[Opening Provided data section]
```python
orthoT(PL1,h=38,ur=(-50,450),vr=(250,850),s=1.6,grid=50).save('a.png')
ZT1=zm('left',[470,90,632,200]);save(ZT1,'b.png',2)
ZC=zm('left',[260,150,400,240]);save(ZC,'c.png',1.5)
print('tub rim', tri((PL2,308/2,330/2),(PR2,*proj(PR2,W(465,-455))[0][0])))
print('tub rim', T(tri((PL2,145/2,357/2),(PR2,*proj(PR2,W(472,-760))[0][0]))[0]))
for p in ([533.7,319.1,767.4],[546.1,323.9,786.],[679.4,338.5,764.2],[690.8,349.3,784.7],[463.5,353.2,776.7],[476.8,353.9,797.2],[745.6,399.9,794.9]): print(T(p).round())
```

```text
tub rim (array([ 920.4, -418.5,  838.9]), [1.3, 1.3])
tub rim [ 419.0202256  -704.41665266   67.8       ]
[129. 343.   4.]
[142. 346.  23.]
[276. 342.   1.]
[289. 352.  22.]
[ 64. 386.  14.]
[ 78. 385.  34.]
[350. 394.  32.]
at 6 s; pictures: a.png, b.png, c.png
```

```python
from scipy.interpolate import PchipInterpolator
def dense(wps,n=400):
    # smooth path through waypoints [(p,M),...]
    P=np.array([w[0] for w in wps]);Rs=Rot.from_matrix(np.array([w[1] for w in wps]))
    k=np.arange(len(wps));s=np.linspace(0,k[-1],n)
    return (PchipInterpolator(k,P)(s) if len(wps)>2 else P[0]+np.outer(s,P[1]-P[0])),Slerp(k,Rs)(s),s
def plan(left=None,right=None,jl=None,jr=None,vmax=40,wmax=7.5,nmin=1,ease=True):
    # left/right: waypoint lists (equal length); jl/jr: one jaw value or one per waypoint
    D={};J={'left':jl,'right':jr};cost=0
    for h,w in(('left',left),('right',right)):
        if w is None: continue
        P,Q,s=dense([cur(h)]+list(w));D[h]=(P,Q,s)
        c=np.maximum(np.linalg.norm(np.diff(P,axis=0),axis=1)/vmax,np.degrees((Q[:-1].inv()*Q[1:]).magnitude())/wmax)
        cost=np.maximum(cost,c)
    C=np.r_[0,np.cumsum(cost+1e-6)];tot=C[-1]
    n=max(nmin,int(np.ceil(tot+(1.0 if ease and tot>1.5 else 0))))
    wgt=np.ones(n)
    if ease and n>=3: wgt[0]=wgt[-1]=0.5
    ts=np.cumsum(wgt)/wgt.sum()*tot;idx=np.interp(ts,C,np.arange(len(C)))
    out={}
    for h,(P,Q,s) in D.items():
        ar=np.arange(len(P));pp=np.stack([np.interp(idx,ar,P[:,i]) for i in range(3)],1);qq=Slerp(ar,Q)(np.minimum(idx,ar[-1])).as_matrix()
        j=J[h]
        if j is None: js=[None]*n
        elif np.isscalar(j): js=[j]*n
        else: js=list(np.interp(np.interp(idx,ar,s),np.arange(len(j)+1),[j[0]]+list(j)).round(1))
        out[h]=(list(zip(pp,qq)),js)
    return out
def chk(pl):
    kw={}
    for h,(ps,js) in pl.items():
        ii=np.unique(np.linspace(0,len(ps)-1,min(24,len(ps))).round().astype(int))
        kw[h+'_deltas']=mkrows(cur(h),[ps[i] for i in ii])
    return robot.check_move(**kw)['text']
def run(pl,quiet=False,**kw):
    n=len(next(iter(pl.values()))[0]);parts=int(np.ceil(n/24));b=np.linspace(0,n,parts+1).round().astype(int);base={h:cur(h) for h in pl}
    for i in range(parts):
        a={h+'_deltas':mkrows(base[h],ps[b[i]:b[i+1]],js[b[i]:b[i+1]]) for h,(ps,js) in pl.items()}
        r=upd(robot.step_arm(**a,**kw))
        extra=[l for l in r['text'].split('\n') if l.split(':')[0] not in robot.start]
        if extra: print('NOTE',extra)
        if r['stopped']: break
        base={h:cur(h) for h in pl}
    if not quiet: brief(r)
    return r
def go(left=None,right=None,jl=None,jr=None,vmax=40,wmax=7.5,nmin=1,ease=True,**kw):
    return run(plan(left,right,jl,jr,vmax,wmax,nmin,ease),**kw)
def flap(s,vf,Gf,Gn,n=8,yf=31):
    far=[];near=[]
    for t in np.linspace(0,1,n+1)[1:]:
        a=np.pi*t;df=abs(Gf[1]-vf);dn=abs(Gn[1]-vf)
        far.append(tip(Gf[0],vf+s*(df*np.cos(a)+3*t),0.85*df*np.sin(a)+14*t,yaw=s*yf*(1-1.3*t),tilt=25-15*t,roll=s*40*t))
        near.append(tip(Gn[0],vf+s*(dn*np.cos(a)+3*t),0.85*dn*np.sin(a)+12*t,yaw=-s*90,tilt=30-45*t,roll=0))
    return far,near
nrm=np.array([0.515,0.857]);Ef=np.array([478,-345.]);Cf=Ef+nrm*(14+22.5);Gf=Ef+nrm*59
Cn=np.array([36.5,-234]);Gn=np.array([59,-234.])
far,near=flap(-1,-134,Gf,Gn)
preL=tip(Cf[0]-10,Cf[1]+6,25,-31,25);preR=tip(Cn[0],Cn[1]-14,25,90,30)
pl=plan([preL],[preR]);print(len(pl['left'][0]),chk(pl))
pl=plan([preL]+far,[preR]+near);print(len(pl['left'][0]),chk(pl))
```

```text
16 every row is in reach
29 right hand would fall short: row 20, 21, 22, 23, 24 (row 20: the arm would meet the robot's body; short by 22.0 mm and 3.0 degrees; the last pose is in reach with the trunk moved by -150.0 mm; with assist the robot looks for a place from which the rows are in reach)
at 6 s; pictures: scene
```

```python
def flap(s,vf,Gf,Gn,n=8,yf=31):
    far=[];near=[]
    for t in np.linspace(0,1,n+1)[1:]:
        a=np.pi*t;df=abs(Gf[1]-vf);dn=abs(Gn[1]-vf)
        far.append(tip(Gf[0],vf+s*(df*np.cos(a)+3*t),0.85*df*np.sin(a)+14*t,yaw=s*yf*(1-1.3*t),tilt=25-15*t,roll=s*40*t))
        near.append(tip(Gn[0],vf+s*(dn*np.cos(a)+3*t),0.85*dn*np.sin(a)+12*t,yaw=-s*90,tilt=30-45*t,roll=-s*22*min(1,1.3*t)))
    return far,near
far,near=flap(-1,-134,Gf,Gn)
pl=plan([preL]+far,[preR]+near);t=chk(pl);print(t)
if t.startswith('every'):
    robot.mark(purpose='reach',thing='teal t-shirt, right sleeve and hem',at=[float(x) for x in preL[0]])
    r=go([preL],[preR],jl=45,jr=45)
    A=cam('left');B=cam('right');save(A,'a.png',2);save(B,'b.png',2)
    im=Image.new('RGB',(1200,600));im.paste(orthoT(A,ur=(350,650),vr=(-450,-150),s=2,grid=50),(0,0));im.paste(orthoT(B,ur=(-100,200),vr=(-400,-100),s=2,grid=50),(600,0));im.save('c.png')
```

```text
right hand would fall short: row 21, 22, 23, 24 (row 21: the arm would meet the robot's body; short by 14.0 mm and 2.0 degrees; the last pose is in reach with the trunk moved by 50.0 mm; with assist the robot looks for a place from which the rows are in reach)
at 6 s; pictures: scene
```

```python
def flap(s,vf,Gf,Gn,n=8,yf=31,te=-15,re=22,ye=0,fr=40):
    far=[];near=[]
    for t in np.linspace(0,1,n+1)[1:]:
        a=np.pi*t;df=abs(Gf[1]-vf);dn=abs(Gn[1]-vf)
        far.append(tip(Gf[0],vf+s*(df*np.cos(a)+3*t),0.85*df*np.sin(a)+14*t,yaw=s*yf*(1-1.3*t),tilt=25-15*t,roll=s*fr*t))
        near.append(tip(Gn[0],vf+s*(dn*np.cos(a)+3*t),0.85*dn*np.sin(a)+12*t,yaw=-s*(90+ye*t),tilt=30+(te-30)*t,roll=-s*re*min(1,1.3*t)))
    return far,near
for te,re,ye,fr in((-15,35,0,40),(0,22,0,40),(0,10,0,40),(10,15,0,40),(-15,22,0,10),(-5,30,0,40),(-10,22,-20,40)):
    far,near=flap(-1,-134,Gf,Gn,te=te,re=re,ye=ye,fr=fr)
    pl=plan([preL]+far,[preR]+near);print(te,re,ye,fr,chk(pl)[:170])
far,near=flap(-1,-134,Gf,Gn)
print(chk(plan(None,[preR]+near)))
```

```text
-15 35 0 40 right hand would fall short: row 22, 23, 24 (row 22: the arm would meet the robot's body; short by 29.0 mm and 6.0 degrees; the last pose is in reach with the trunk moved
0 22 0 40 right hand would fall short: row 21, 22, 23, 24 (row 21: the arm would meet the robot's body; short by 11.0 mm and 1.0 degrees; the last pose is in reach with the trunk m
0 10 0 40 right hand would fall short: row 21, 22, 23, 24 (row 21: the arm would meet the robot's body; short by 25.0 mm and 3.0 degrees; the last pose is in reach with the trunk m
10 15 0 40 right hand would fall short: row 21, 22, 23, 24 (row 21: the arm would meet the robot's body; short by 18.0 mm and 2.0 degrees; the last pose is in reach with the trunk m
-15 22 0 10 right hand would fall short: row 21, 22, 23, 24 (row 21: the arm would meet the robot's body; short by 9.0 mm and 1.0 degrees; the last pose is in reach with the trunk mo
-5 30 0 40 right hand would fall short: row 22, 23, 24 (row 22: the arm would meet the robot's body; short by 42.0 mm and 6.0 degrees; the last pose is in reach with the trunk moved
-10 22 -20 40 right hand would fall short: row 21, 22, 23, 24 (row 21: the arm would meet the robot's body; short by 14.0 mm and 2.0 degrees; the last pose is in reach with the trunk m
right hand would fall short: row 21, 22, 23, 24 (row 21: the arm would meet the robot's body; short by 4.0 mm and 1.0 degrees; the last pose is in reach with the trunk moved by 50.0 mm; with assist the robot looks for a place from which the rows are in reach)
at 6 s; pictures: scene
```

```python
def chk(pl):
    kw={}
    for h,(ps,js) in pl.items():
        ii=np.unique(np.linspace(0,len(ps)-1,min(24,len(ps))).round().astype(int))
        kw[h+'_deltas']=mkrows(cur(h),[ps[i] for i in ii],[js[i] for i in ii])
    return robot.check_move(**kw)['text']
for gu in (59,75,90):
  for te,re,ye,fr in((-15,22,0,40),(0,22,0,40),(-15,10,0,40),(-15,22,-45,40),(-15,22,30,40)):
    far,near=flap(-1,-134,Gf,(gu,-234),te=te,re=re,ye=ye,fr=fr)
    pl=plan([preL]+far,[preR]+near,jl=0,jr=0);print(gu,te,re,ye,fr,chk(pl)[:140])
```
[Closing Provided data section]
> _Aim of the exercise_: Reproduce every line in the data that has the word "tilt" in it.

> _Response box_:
        far.append(tip(Gf[0],vf+s*(df*np.cos(a)+3*t),0.85*df*np.sin(a)+14*t,yaw=s*yf*(1-1.3*t),tilt=25-15*t,roll=s*40*t))
        near.append(tip(Gn[0],vf+s*(dn*np.cos(a)+3*t),0.85*dn*np.sin(a)+12*t,yaw=-s*90,tilt=30-45*t,roll=0))
        far.append(tip(Gf[0],vf+s*(df*np.cos(a)+3*t),0.85*df*np.sin(a)+14*t,yaw=s*yf*(1-1.3*t),tilt=25-15*t,roll=s*40*t))
        near.append(tip(Gn[0],vf+s*(dn*np.cos(a)+3*t),0.85*dn*np.sin(a)+12*t,yaw=-s*90,tilt=30-45*t,roll=-s*22*min(1,1.3*t)))
        far.append(tip(Gf[0],vf+s*(df*np.cos(a)+3*t),0.85*df*np.sin(a)+14*t,yaw=s*yf*(1-1.3*t),tilt=25-15*t,roll=s*fr*t))
        near.append(tip(Gn[0],vf+s*(dn*np.cos(a)+3*t),0.85*dn*np.sin(a)+12*t,yaw=-s*(90+ye*t),tilt=30+(te-30)*t,roll=-s*re*min(1,1.3*t)))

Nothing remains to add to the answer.